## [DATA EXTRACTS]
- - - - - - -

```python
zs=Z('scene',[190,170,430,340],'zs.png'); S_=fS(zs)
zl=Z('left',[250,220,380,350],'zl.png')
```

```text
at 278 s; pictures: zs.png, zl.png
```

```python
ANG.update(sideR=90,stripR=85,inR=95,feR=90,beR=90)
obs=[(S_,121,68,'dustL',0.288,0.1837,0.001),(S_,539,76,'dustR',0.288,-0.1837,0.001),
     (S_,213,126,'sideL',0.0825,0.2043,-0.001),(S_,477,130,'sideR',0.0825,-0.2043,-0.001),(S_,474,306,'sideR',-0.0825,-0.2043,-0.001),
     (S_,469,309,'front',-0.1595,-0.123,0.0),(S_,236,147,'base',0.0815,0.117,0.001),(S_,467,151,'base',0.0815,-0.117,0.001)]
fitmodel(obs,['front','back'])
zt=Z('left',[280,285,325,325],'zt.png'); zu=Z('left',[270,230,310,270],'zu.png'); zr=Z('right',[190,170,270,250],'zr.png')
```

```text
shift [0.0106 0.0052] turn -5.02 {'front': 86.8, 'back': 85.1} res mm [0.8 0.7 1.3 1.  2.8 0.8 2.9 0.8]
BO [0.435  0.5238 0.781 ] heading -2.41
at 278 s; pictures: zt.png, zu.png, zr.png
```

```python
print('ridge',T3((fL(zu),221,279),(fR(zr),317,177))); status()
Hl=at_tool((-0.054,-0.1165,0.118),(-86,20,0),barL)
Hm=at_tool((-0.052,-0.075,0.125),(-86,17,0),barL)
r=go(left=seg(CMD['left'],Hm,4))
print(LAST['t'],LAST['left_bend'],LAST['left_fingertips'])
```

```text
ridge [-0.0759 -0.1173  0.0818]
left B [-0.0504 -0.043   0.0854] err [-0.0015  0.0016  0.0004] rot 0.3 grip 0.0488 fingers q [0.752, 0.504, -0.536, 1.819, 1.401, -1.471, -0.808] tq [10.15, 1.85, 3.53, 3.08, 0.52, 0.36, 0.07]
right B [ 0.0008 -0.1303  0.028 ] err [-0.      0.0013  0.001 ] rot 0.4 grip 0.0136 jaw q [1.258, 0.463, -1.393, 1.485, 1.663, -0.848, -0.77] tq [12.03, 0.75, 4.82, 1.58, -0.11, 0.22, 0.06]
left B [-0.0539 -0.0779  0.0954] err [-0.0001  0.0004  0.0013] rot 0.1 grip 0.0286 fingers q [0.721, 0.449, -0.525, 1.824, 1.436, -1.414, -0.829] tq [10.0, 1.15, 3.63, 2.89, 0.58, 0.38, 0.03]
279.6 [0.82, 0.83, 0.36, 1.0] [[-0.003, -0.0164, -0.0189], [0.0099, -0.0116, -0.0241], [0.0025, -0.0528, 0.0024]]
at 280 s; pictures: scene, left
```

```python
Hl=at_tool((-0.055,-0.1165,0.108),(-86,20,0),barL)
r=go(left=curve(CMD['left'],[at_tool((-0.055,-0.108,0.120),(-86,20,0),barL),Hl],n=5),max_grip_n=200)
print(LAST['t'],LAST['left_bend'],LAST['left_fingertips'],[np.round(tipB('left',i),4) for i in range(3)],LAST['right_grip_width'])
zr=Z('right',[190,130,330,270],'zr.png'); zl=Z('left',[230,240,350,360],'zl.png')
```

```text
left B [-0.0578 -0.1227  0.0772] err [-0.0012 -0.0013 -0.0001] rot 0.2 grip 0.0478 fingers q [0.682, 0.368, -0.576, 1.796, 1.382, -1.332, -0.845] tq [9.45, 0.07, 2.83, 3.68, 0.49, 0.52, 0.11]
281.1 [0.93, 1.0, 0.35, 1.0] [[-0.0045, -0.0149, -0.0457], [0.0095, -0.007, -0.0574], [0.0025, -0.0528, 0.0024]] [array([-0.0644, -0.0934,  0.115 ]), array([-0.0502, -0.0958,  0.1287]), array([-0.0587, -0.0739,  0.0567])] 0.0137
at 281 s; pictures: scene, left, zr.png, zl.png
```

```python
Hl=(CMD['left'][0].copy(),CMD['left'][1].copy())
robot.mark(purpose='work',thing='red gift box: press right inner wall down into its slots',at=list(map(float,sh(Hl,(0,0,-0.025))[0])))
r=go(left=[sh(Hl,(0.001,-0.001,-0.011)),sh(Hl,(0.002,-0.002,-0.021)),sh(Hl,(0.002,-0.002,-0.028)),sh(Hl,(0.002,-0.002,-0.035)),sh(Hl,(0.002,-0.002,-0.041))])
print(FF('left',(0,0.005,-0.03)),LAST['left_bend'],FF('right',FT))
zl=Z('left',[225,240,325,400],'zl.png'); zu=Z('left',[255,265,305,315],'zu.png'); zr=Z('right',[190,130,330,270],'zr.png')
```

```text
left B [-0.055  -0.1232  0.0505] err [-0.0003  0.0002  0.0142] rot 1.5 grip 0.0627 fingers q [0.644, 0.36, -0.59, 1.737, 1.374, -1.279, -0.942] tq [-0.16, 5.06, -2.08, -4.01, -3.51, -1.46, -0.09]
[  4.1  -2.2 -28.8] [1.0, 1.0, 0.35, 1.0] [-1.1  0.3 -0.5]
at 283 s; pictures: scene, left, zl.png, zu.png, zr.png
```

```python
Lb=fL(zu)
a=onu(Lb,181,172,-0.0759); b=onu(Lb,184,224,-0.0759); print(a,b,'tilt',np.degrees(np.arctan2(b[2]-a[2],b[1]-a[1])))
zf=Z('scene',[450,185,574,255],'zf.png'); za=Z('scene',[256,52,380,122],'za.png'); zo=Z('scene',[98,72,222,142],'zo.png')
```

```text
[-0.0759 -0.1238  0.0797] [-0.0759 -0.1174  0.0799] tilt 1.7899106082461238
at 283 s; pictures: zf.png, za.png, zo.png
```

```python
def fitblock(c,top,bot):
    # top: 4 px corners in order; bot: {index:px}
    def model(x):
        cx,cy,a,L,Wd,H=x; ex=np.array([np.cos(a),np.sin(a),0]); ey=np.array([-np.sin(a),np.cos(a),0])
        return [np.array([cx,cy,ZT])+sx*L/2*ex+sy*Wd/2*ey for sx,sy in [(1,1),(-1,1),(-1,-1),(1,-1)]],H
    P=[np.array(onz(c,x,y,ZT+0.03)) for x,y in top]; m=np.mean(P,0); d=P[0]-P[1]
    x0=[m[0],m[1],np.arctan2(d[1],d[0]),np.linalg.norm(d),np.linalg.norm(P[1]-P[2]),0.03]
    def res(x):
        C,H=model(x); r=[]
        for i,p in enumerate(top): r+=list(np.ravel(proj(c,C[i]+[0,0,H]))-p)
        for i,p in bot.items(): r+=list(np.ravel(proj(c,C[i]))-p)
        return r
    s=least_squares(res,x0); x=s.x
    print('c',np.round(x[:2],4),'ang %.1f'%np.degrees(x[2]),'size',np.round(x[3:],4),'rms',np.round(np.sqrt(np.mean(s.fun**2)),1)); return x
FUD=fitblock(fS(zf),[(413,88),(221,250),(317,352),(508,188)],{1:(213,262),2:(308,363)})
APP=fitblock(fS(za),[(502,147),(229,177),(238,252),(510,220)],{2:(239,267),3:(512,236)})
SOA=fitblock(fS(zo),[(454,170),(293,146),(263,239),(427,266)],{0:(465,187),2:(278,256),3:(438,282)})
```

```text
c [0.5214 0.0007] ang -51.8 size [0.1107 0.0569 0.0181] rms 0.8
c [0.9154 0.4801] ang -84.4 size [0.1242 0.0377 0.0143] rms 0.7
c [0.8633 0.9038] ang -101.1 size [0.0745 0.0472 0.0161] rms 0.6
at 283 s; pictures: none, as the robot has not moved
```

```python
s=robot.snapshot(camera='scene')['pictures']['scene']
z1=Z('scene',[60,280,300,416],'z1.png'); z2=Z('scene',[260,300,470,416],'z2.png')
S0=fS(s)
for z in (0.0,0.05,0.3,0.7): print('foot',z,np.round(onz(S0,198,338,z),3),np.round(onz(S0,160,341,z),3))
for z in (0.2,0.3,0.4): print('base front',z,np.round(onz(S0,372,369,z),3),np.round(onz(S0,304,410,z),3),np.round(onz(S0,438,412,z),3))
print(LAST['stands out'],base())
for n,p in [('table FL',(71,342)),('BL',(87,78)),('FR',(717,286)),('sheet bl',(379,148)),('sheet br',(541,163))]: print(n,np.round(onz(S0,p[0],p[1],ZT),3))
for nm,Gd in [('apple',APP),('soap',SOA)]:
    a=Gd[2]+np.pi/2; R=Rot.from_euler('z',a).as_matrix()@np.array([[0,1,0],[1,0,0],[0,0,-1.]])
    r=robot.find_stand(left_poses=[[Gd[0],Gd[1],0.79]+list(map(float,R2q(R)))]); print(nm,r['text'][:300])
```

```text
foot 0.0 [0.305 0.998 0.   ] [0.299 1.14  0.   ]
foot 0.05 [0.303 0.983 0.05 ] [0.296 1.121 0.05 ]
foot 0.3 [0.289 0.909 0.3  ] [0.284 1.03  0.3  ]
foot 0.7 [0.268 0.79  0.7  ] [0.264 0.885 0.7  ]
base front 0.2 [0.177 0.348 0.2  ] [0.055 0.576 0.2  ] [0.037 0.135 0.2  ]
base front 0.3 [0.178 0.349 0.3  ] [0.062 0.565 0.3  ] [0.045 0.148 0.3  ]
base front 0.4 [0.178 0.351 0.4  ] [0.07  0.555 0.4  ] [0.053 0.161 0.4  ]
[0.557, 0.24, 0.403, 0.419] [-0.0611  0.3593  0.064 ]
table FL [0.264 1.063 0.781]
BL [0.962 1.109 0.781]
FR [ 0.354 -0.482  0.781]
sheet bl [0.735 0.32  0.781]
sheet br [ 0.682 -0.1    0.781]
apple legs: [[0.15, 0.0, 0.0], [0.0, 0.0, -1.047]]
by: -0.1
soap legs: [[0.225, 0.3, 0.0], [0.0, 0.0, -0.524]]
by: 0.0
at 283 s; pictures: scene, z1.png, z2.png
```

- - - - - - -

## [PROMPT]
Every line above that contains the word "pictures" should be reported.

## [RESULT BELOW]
at 278 s; pictures: zs.png, zl.png
at 278 s; pictures: zt.png, zu.png, zr.png
at 280 s; pictures: scene, left
at 281 s; pictures: scene, left, zr.png, zl.png
at 283 s; pictures: scene, left, zl.png, zu.png, zr.png
at 283 s; pictures: zf.png, za.png, zo.png
at 283 s; pictures: none, as the robot has not moved
s=robot.snapshot(camera='scene')['pictures']['scene']
at 283 s; pictures: scene, z1.png, z2.png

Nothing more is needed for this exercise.